Perjalanan Hidup BJ Habibie Muda dan Pemikirannya

Ketika berkuliah di Jerman Habibie merupakan sosok yang terlihat tidak mau ikut campur tangan politik. Ketika menjadi pimpinan PPI Aachen sejak 1957, Habibie lebih fokus pada penyampaian gagasan pembangunan untuk Indonesia melalui wadah PPI. Habibie adalah golongan mahasiswa yang tak memusingkan soal ideologi, politik, dan tak punya ambisi pada urusan tersebut. Ia sosok yang lebih senang berdiskusi tentang pembangunan[1].
Potret Habibie Muda di Jerman
Sepanjang Agustus 1960 hingga Februari 1962, fokus utama Habibie adalah studi S-3-nya[2]. 65 Habibie juga sudah tidak menjabat sebagai ketua PPI Aachen. Pada masa itu juga, Presiden Soekarno menetapkan Manipol USDEK haluan negara Republik Indonesia. Hal ini membuat Habibie dan kawan-kawan mahasiswanya gelisah.  Hal ini disebabkan karena terjadinya perpecahan antara mahasiwa yang pro dengan Pancasila dan pro dengan dengan Manipol-USDEK[3].

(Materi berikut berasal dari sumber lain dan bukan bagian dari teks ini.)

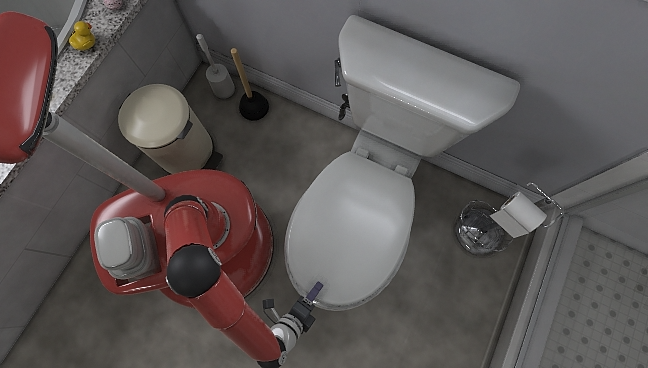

Ketika sudah menyelsaikan gelar doktornya pada tahun 1965 ia berencana kembali ke Indonesia. Namun situasi politik di tanah air tidak memungkinkan dia pulang. Ia akhirnya menunda kepulangannya dan tetap berada di Jerman.

Tidak pulangnya Habibie ke Indonesia membuat ia membangun karir dan bekerja di industri Jerman khususnya bidang industri dirgantara. Pada bidang inilah Habibie mempunyai reputasi yang baik. Mengantarkanya dalam karir cemerlang dalam industri Jerman dan dipandang sebagai orang yang jenius.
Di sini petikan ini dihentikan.